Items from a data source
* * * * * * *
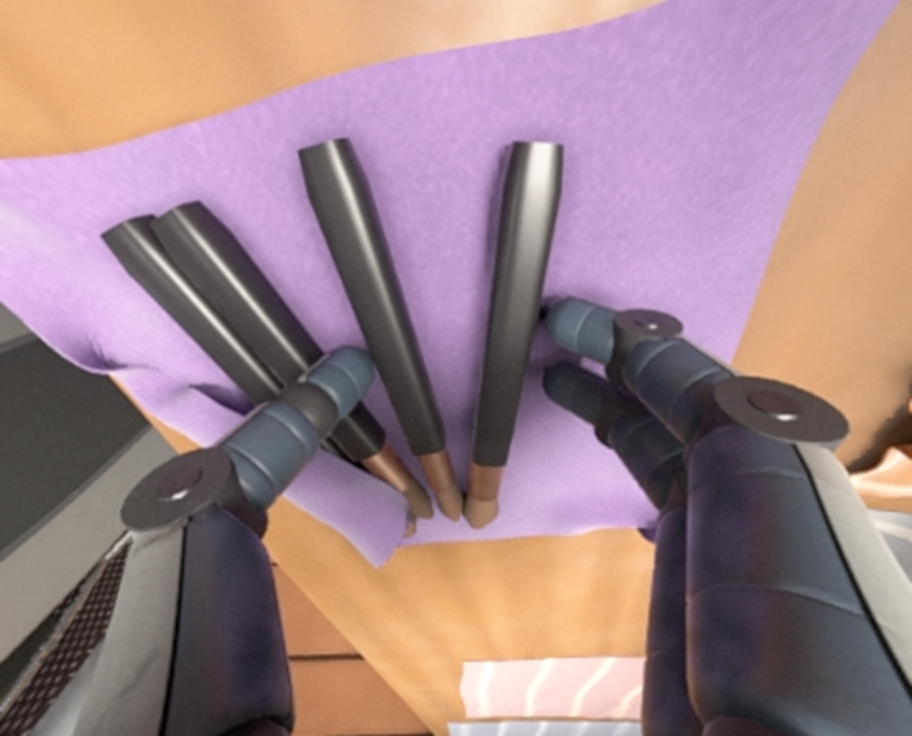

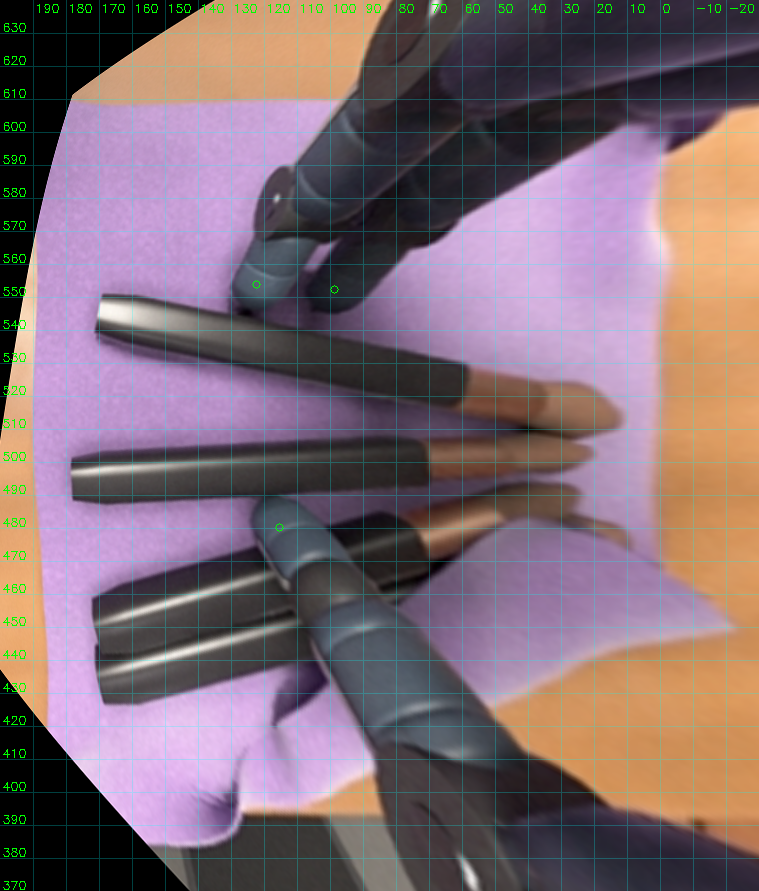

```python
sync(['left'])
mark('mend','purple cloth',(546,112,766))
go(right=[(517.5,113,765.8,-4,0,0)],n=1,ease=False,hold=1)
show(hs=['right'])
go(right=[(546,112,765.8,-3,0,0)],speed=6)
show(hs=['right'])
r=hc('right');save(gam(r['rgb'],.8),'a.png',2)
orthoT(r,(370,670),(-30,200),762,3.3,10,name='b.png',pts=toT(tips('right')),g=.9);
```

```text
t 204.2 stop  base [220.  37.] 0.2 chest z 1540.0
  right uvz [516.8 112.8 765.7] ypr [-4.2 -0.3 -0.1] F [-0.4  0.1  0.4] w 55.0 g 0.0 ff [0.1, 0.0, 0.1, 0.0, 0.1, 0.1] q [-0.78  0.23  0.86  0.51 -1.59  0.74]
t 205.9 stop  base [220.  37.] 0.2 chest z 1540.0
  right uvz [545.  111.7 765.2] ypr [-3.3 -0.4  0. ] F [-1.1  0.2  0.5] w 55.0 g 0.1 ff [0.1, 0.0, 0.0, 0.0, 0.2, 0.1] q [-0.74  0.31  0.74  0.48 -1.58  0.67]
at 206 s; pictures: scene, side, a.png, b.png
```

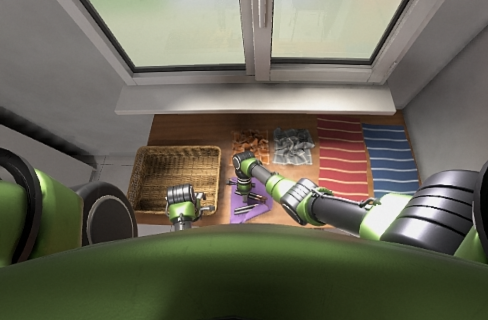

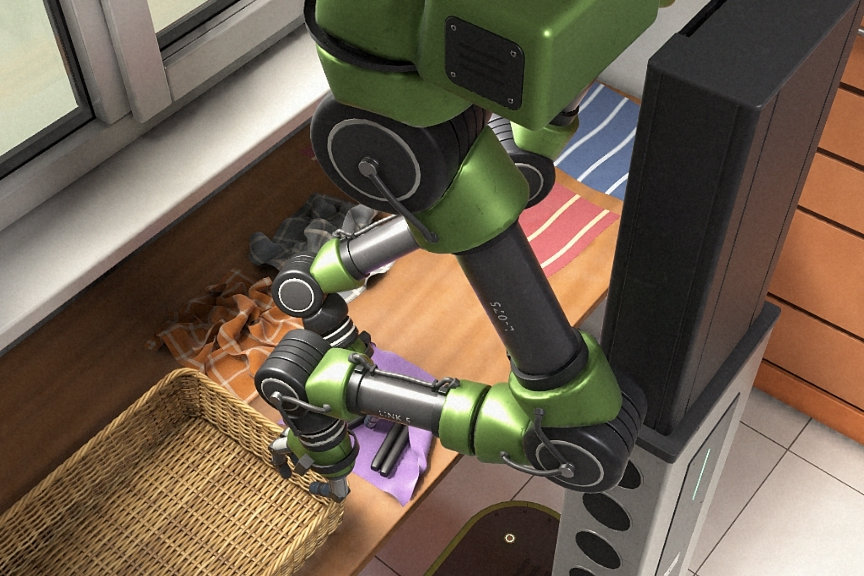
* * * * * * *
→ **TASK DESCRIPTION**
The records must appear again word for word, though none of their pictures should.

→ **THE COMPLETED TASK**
```python
sync(['left'])
mark('mend','purple cloth',(546,112,766))
go(right=[(517.5,113,765.8,-4,0,0)],n=1,ease=False,hold=1)
show(hs=['right'])
go(right=[(546,112,765.8,-3,0,0)],speed=6)
show(hs=['right'])
r=hc('right');save(gam(r['rgb'],.8),'a.png',2)
orthoT(r,(370,670),(-30,200),762,3.3,10,name='b.png',pts=toT(tips('right')),g=.9);
```

```text
t 204.2 stop  base [220.  37.] 0.2 chest z 1540.0
  right uvz [516.8 112.8 765.7] ypr [-4.2 -0.3 -0.1] F [-0.4  0.1  0.4] w 55.0 g 0.0 ff [0.1, 0.0, 0.1, 0.0, 0.1, 0.1] q [-0.78  0.23  0.86  0.51 -1.59  0.74]
t 205.9 stop  base [220.  37.] 0.2 chest z 1540.0
  right uvz [545.  111.7 765.2] ypr [-3.3 -0.4  0. ] F [-1.1  0.2  0.5] w 55.0 g 0.1 ff [0.1, 0.0, 0.0, 0.0, 0.2, 0.1] q [-0.74  0.31  0.74  0.48 -1.58  0.67]
at 206 s; pictures: scene, side, a.png, b.png
```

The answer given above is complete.